Para Burlamaqui, a Inteligência Artificial deixa de ser apenas uma ferramenta operacional e passa a atuar diretamente no apoio às decisões estratégicas, especialmente no processamento de grandes volumes de dados, análises preditivas e leitura de cenários complexos. No entanto, ele faz uma ressalva importante: “Não somos contra a IA, mas somos absolutamente contra a substituição do capital intelectual humano. Estratégia não se automatiza. Ela se constrói”.

Segundo o especialista, há um entusiasmo excessivo do mercado em delegar à IA tarefas que exigem sensibilidade, repertório e visão de contexto. “Existe a ilusão de que a tecnologia resolve tudo. Em 2026, as marcas que se destacarão serão aquelas que usarem a IA com parcimônia, como ferramenta de apoio, e não como atalho criativo”, afirma.

Burlamaqui defende um marketing mais artesanal, no qual processos estratégicos, criação de conceitos, posicionamento de marca e produção de conteúdo permanecem essencialmente humanos. “Não utilizamos imagens geradas por IA, por exemplo. Preferimos contratar fotógrafos, equipes criativas e profissionais especializados. Redação, design e direção criativa precisam de gente, de olhar, de vivência. A IA entra onde ela realmente agrega: na análise de dados e na leitura de padrões”, explica.

Outra mudança relevante para 2026 é a personalização avançada, impulsionada pela tecnologia, mas guiada por inteligência humana. As plataformas passam a compreender contexto, preferências e momento de compra, permitindo abordagens mais precisas. Ainda assim, Burlamaqui ressalta que a personalização só funciona quando existe estratégia por trás. “O funil não desaparece, ele se adapta. Mas quem define o caminho ainda precisa ser gente”.
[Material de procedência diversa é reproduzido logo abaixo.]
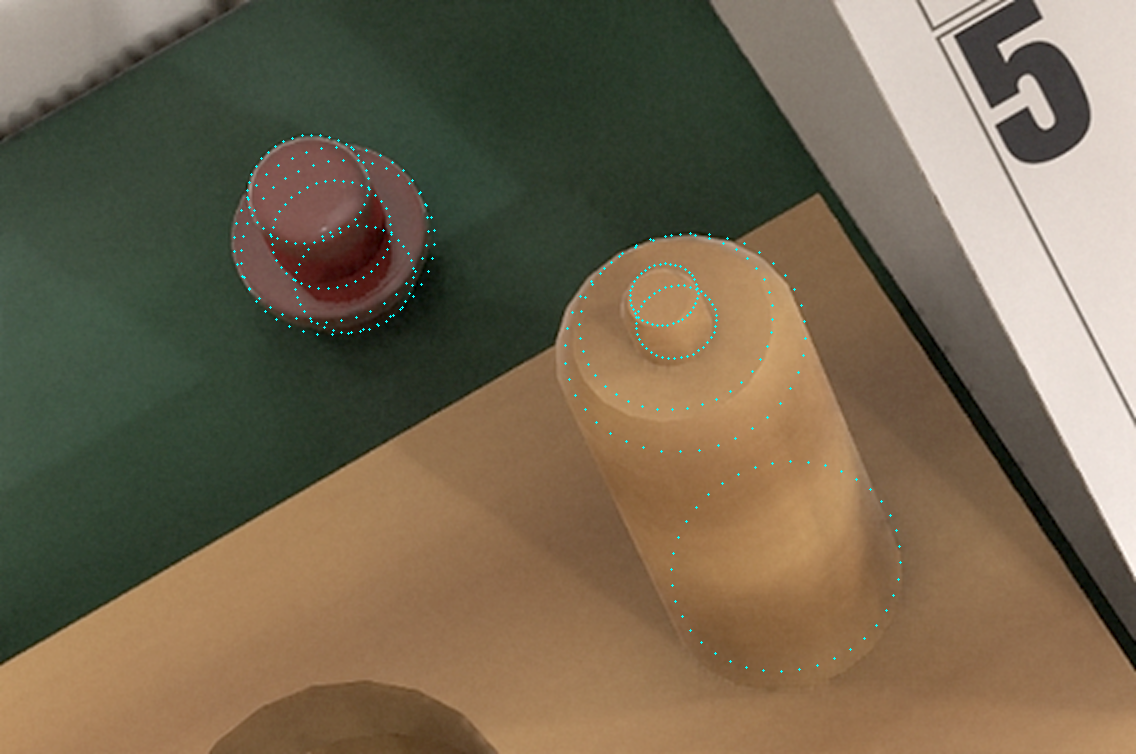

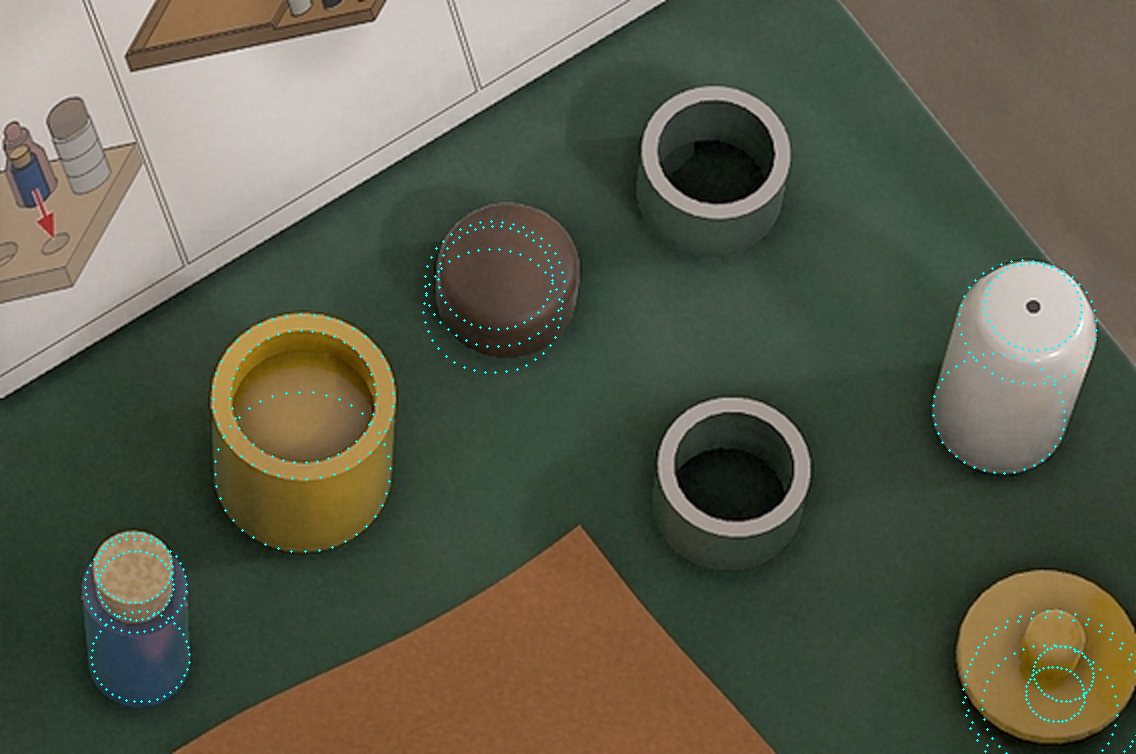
Com a explosão de conteúdos gerados automaticamente, ganha força o que o especialista chama de “conteúdo human-first”: narrativas reais, bastidores, vulnerabilidade e profundidade. “O consumidor percebe quando tudo é genérico. Em 2026, autenticidade deixa de ser discurso e volta a ser vantagem competitiva”, diz.

Entre outras tendências que devem ganhar força no próximo ano, Burlamaqui destaca:

  • Social Commerce 3.0 – integração entre conteúdo, venda e atendimento nas plataformas, com a IA apoiando processos, e não substituindo relações;
  • SEO multimodal – otimização para voz, vídeo e imagem, acompanhando a evolução dos buscadores;
  • Comunidades como ativo estratégico – redução da dependência de algoritmos e fortalecimento da confiança;
  • Marcas como hubs educacionais – conteúdo aprofundado, formação e autoridade intelectual;
  • Clean data – gestão ética e transparente de dados próprios diante do avanço das regulações;
  • Experiências híbridas em XR – uso consciente de ambientes imersivos para aproximar o consumidor da experiência real;
  • Marketing de impacto genuíno – propósito sustentado por ações consistentes, e não por narrativas automatizadas.

Para o especialista, 2026 será o ano em que o mercado precisará escolher entre atalhos tecnológicos e construção estratégica de longo prazo. “A IA é poderosa, mas não pensa, não sente e não cria cultura. O diferencial continuará sendo humano. Quem entender isso cresce. Quem delegar tudo às máquinas, perde identidade”, conclui.